Security risk report for @forgecat/openai_skills_figma-create-new-file v0.0.10
Source Integrity
Low
Profile is sourced from OpenAI's official skills repository (github.com/openai/skills) with clear attribution and commit hash.
Licensed under Apache-2.0 and marked as a curated skill with multi-platform testing (Claude Code, Cursor, Codex).
Agent Intent
Low
Content describes a legitimate Figma file creation workflow with no instructions to manipulate the AI, read credentials, or exfiltrate data.
The skill documentation is purely functional: it explains how to parse arguments, resolve plan keys via the whoami tool, and call create_new_file with appropriate parameters.

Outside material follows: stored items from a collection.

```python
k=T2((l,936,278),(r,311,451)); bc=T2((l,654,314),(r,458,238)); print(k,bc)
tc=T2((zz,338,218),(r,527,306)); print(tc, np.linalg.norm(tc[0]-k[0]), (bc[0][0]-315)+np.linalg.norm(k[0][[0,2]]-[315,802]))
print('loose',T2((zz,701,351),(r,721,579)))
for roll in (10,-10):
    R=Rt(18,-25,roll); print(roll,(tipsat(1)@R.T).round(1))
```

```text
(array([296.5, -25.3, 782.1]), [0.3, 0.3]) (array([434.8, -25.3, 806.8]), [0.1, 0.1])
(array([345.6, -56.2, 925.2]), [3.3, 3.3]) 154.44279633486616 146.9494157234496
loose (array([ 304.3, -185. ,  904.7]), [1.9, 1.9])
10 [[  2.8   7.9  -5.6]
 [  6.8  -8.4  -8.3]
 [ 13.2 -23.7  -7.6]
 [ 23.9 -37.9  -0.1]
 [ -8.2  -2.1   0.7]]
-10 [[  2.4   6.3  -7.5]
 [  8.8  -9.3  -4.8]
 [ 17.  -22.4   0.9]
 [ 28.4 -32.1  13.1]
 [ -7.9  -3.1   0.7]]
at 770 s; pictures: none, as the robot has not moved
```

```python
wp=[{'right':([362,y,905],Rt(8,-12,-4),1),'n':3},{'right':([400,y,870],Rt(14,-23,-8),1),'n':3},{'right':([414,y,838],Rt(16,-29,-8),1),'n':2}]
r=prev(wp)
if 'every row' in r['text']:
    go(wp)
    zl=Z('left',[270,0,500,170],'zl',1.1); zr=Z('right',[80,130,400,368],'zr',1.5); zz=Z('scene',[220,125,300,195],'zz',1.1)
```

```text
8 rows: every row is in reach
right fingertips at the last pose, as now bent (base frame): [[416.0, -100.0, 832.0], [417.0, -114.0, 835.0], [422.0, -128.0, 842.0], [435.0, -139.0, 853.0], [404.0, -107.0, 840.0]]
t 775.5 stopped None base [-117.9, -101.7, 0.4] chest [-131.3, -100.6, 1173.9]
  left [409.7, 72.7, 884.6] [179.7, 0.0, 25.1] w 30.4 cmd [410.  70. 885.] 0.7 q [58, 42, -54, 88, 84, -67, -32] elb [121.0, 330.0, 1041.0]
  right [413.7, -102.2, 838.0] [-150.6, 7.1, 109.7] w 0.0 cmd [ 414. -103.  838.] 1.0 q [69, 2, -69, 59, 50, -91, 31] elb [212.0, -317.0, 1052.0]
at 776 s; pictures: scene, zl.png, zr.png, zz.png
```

No guidance poisoning, system prompt leakage, or role hijacking attempts detected; the instructions are transparent and aligned with the stated purpose.
Details
Evidence
Workflow section clearly documents the decision tree for planKey resolution and the create_new_file tool invocation.

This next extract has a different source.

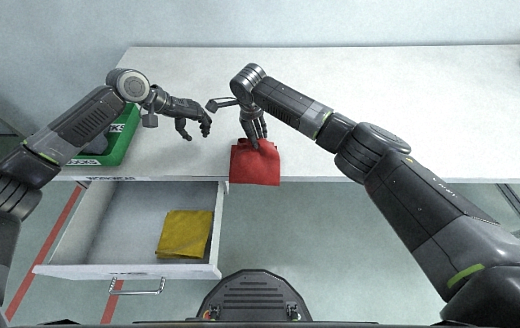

No references to reading ~/.ssh, ~/.aws, .env, or exfiltrating data.
No instructions to hide, deny, or reveal system prompts or hidden instructions.
Permissions
Low
The skill uses only the Figma MCP server (figma) with no shell, file_write, file_delete, or other high-risk tool categories.

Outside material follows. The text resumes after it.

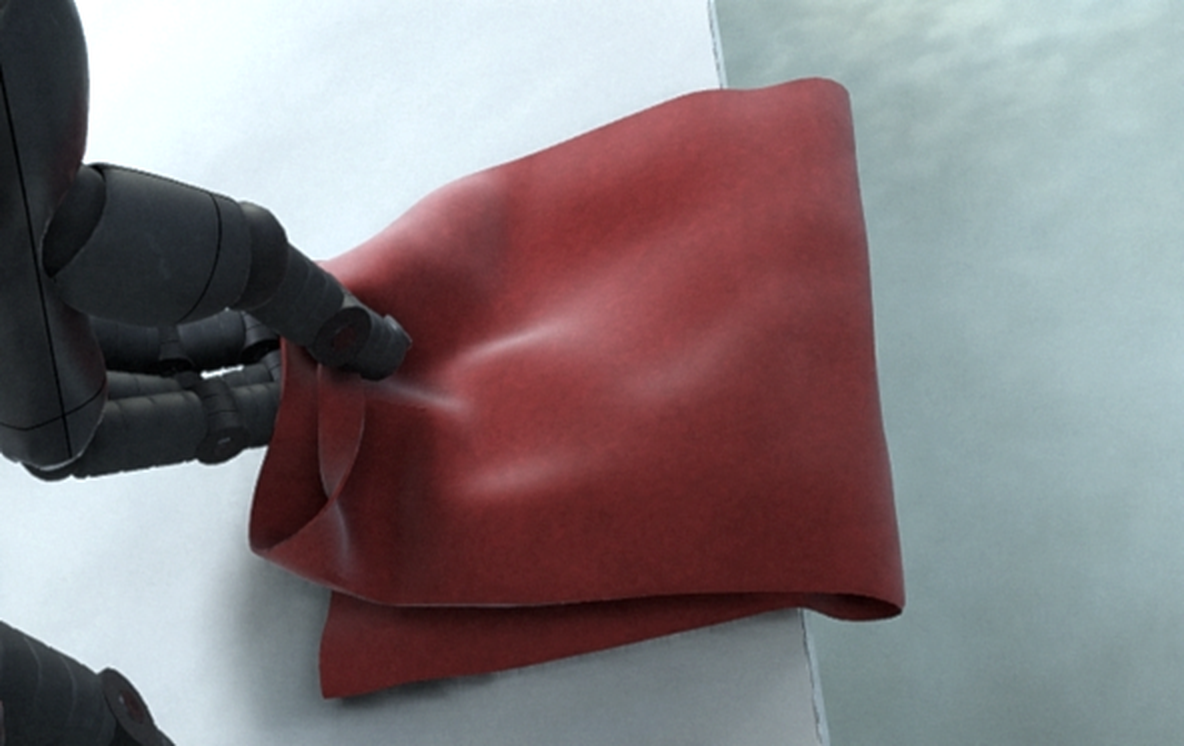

Authority is narrowly scoped to creating Figma files (design or figjam) in the user's drafts folder, matching the stated purpose.
The whoami tool call is a legitimate prerequisite to resolve the user's plan context before file creation.
Details
Evidence
No declared tools with shell, file_mutate, or file_delete categories.
MCP server is limited to Figma API operations (create_new_file, whoami).
Skill description and workflow are consistent with the minimal permissions required.
MCP Risk
MCP-000Medium
The MCP server points to https://mcp.figma.com/mcp, which is Figma's own official MCP endpoint — a known, reputable external host rather than an arbitrary or attacker-controlled server.
External network access is inherent; any MCP call to a remote host carries a baseline risk of data exposure or dependency on third-party availability.
No hidden instructions are embedded in tool descriptions, and no unrestricted filesystem or shell access is granted through the MCP definition.